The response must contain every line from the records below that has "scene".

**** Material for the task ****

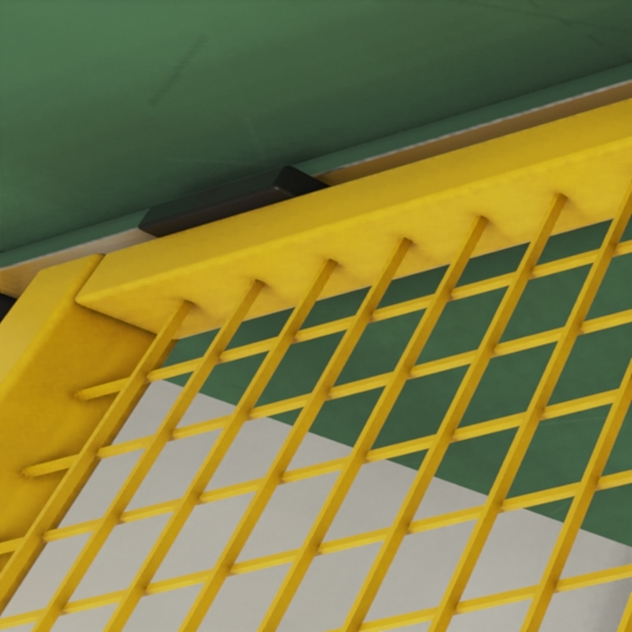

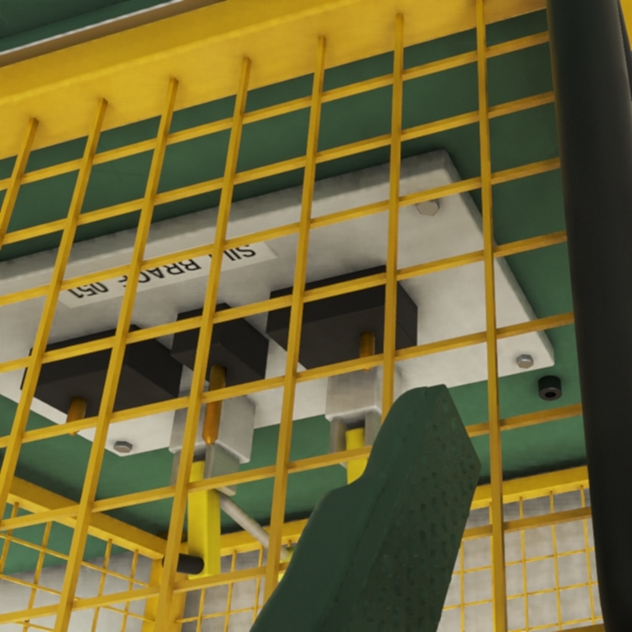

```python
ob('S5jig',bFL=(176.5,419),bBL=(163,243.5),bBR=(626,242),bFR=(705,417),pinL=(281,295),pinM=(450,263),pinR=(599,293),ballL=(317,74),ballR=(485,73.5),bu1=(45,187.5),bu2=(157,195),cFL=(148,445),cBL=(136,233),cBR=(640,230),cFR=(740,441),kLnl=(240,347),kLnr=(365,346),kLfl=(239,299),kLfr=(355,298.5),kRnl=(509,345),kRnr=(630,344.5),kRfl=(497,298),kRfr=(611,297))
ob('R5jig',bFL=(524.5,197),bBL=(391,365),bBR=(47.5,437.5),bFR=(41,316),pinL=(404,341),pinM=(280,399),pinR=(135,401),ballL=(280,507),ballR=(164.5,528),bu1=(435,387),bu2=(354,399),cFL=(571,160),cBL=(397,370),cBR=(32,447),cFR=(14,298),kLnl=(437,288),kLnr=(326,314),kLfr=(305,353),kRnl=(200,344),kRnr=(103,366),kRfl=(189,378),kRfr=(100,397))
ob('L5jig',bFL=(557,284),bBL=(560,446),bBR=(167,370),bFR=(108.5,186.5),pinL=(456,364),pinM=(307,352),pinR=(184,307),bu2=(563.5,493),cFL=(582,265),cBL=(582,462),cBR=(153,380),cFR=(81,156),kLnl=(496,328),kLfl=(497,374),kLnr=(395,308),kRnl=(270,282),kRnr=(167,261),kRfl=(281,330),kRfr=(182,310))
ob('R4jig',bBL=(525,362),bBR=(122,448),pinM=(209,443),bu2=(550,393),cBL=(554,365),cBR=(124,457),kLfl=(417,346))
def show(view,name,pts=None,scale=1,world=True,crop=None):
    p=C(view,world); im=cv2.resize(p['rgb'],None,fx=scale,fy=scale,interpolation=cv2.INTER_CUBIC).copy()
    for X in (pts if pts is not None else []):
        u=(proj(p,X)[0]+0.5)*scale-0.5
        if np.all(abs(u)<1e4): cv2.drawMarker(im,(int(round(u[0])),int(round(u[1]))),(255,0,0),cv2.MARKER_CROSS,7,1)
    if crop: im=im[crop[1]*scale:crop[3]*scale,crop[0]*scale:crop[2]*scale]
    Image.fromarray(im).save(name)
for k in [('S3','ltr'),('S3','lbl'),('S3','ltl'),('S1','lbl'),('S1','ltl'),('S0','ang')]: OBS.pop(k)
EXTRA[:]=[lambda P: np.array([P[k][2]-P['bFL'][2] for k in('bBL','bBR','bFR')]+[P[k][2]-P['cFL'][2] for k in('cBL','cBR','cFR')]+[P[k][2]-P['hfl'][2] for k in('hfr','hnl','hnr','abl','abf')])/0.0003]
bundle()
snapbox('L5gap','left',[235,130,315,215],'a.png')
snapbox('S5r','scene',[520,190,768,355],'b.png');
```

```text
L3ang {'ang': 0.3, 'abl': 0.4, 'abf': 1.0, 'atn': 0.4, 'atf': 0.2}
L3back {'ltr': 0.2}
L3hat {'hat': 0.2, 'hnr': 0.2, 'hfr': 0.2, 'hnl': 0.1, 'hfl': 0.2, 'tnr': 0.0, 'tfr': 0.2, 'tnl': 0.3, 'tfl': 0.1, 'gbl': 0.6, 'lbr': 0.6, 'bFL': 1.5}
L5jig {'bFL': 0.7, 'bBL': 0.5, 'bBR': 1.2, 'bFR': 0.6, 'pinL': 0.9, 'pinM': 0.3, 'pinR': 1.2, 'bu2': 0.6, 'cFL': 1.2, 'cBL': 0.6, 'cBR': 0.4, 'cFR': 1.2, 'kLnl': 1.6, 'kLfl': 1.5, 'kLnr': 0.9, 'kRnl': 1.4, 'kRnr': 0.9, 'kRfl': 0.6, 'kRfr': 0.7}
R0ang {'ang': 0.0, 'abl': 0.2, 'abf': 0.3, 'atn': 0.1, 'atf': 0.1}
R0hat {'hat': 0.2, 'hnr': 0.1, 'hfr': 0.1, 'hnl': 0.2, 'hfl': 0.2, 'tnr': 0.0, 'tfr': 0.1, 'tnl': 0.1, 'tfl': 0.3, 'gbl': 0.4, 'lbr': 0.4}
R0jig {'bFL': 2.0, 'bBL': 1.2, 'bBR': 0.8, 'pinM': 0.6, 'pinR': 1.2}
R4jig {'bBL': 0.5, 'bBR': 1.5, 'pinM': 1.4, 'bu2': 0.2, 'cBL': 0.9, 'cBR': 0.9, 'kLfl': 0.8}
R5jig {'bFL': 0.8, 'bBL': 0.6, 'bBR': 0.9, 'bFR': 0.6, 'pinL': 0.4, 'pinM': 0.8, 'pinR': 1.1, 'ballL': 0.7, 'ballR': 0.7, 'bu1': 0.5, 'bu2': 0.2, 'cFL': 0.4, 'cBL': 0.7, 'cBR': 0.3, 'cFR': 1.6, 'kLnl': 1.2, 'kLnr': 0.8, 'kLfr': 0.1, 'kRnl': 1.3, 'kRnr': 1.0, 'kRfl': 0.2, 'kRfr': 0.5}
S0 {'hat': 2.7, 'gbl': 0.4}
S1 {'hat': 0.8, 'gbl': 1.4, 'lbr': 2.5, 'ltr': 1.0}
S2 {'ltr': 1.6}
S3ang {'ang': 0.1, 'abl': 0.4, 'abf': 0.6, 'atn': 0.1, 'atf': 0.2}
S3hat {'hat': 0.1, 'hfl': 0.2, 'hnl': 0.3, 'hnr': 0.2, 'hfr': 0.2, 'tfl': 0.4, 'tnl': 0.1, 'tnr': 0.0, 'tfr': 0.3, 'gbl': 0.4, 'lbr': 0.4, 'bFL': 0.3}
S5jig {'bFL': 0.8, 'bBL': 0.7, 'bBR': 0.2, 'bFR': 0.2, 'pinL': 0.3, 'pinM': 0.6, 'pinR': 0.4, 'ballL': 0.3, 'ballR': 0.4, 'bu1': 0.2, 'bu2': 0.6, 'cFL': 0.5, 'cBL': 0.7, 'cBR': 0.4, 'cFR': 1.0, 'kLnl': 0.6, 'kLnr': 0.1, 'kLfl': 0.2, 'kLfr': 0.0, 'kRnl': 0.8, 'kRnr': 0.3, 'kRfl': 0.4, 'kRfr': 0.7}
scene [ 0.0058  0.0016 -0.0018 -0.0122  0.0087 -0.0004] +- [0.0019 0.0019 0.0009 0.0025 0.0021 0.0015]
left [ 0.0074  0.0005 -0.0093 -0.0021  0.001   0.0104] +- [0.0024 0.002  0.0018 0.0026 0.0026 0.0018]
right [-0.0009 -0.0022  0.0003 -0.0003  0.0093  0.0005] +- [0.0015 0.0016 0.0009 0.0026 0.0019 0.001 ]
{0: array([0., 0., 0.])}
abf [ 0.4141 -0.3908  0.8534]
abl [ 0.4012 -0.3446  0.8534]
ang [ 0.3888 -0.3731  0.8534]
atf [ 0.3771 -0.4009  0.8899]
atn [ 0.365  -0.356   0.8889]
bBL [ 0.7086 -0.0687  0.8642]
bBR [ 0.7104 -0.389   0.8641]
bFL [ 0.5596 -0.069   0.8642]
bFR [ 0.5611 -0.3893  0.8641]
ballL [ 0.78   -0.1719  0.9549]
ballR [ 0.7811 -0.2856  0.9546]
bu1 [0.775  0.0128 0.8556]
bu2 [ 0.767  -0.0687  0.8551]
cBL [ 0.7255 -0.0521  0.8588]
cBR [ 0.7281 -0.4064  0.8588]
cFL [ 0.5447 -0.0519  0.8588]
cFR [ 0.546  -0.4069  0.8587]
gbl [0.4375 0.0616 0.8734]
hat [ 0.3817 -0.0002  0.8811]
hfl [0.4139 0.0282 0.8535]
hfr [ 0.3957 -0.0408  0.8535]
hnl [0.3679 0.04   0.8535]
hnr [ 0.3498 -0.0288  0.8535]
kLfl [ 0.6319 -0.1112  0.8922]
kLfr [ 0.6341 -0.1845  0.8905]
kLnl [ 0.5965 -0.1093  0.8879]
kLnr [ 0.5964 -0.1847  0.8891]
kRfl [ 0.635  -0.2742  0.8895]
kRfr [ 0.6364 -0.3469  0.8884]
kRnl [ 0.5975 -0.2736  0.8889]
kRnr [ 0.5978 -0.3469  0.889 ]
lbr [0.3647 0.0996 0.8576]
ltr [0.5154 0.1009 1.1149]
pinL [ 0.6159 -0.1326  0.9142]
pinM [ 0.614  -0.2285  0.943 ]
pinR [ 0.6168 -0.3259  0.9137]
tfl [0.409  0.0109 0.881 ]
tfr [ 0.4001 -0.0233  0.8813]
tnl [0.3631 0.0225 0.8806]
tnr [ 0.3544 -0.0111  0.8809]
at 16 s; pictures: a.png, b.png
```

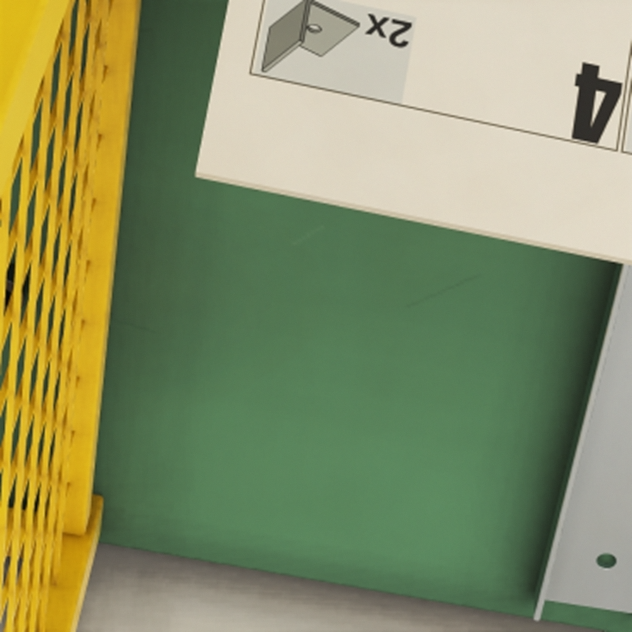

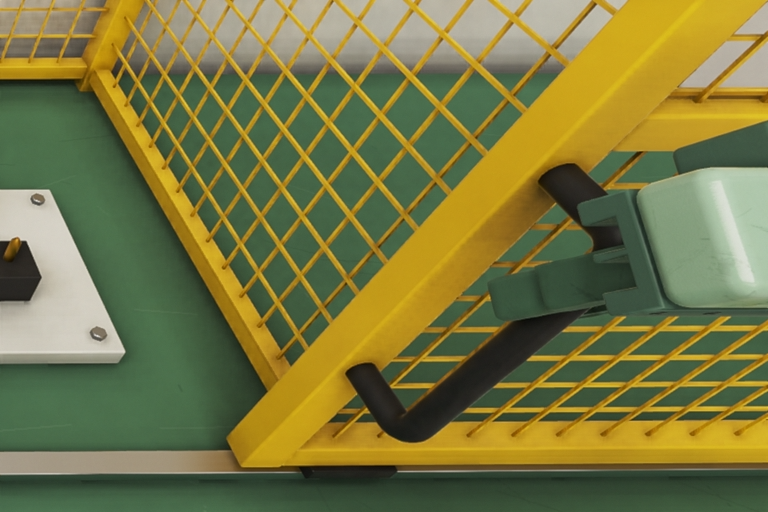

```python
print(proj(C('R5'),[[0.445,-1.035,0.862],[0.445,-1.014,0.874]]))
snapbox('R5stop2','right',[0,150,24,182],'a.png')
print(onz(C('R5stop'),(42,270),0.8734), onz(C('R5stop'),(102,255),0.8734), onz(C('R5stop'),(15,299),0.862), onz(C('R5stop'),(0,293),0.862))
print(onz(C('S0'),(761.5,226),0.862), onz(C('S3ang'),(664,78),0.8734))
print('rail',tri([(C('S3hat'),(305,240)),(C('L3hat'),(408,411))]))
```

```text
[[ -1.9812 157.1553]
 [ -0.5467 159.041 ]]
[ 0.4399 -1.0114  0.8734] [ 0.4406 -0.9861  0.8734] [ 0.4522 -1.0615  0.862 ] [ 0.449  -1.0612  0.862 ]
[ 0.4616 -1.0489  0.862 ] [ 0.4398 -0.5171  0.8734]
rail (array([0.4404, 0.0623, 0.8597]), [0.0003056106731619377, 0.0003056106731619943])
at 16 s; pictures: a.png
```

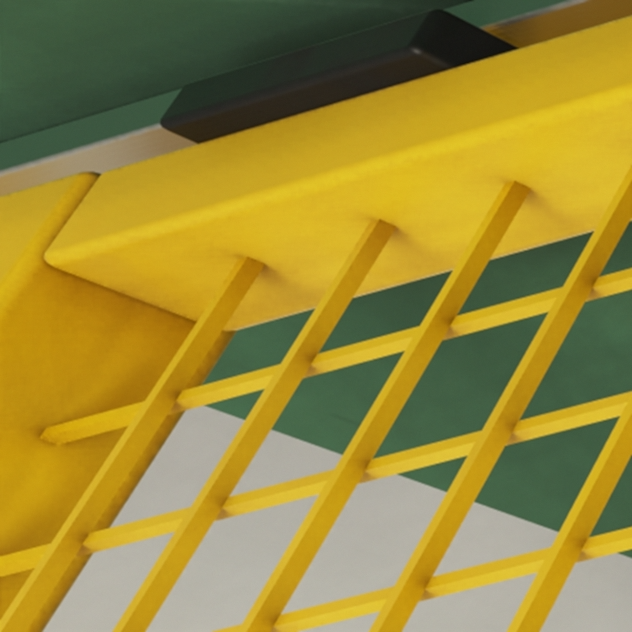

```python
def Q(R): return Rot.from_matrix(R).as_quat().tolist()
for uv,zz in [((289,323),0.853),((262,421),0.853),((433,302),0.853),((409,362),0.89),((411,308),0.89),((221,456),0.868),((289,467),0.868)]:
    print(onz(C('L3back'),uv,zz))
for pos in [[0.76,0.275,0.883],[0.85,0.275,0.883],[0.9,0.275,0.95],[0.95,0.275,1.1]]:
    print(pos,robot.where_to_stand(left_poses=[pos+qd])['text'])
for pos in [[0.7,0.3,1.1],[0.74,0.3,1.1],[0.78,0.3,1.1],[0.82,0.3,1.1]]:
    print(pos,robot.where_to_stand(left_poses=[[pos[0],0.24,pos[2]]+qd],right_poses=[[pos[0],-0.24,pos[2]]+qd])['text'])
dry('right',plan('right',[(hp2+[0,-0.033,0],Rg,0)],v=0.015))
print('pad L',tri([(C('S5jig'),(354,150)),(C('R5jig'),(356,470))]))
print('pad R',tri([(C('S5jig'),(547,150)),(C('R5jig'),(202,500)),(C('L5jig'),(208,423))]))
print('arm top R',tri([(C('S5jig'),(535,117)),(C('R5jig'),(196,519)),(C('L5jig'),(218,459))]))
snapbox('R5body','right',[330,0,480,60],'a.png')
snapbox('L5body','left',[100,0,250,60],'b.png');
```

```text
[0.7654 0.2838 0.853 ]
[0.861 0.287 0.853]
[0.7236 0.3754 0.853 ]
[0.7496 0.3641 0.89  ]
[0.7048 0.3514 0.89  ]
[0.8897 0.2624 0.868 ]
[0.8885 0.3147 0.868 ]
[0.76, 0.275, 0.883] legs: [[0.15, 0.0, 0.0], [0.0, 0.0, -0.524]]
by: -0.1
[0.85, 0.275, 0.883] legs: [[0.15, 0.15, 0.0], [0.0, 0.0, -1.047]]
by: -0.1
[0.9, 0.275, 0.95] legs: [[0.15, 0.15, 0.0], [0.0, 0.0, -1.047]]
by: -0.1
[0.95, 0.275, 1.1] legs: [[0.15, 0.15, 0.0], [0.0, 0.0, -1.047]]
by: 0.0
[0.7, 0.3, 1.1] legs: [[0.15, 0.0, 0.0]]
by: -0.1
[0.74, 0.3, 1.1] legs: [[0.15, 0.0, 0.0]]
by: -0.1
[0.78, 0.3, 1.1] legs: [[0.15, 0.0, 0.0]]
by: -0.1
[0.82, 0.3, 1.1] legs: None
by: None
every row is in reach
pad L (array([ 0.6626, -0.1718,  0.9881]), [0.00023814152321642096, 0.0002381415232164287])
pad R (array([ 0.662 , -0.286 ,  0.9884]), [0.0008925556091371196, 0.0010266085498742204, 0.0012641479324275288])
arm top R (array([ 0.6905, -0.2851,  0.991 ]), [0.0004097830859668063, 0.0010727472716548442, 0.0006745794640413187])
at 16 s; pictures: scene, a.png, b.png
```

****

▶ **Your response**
snapbox('S5r','scene',[520,190,768,355],'b.png');
scene [ 0.0058  0.0016 -0.0018 -0.0122  0.0087 -0.0004] +- [0.0019 0.0019 0.0009 0.0025 0.0021 0.0015]
at 16 s; pictures: scene, a.png, b.png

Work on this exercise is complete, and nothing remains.